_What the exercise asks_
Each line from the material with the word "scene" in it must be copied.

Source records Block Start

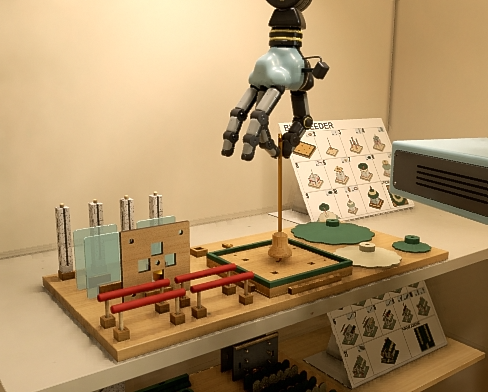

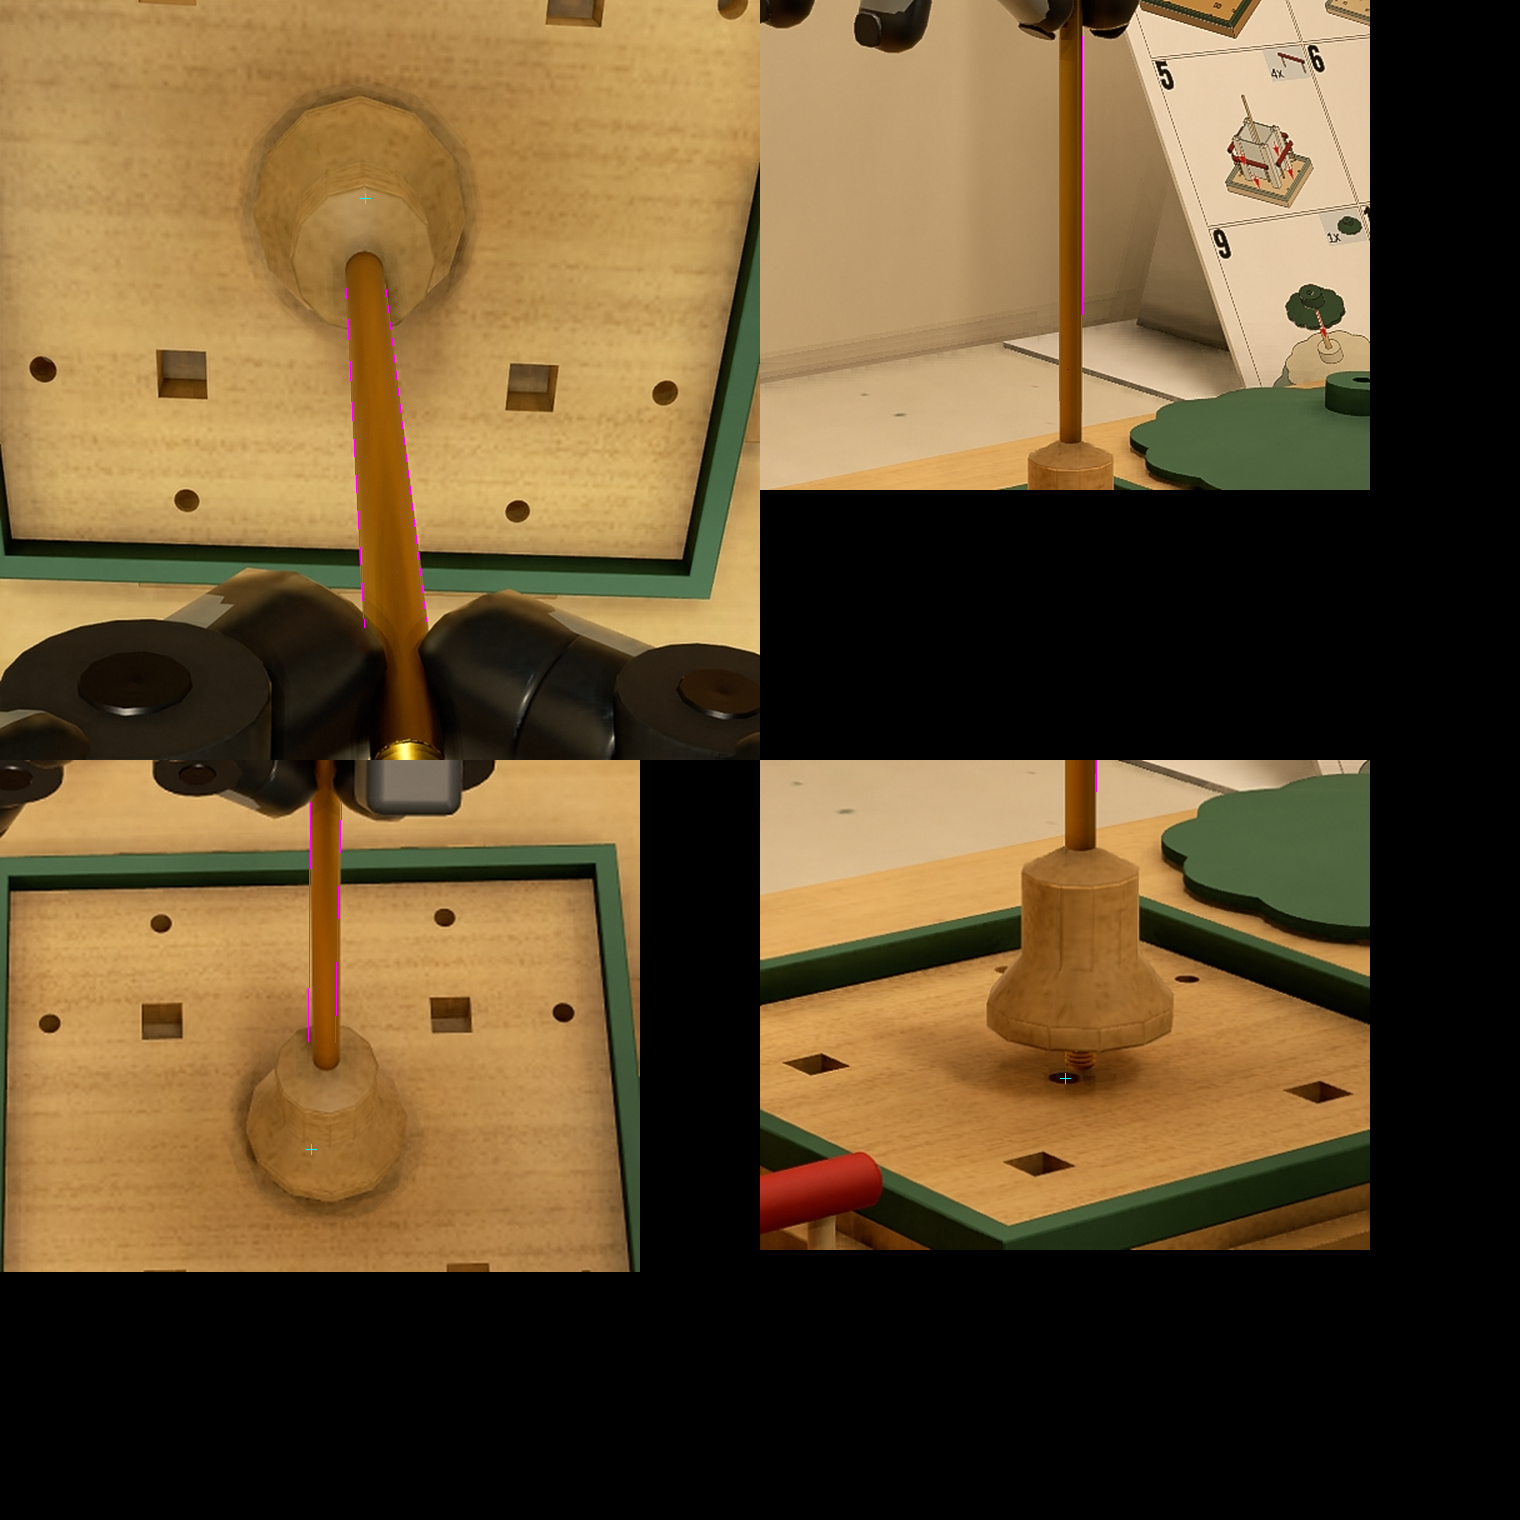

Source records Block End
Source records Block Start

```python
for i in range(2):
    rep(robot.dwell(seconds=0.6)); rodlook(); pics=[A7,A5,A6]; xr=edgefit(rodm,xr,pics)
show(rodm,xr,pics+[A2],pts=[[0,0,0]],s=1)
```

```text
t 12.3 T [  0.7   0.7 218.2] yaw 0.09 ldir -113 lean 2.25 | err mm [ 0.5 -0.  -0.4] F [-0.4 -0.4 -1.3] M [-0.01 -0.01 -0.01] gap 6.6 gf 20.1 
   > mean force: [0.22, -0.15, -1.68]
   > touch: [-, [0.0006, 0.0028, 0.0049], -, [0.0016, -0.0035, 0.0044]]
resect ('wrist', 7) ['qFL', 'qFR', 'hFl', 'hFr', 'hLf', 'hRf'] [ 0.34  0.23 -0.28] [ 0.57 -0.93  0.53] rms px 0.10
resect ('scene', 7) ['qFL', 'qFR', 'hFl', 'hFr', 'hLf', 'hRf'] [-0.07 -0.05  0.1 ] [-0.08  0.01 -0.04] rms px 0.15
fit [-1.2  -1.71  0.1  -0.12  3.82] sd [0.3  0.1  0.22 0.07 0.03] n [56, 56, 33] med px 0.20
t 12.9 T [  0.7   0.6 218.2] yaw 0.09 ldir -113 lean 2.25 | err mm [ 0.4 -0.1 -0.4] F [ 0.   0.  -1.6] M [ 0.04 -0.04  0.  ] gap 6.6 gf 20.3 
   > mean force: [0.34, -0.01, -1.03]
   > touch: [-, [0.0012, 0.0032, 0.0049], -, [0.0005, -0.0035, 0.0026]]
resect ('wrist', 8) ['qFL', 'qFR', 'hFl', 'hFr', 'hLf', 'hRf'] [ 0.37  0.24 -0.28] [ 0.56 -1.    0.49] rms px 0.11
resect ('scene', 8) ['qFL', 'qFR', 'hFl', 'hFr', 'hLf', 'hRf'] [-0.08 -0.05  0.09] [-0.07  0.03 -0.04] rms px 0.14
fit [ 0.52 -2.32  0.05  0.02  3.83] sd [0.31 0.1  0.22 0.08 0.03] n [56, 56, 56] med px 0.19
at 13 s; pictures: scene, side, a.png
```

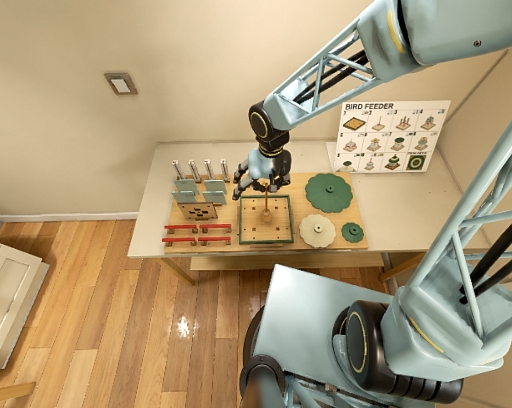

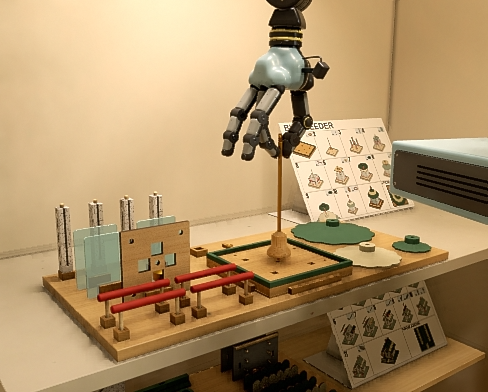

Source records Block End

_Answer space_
resect ('scene', 7) ['qFL', 'qFR', 'hFl', 'hFr', 'hLf', 'hRf'] [-0.07 -0.05  0.1 ] [-0.08  0.01 -0.04] rms px 0.15
resect ('scene', 8) ['qFL', 'qFR', 'hFl', 'hFr', 'hLf', 'hRf'] [-0.08 -0.05  0.09] [-0.07  0.03 -0.04] rms px 0.14
at 13 s; pictures: scene, side, a.png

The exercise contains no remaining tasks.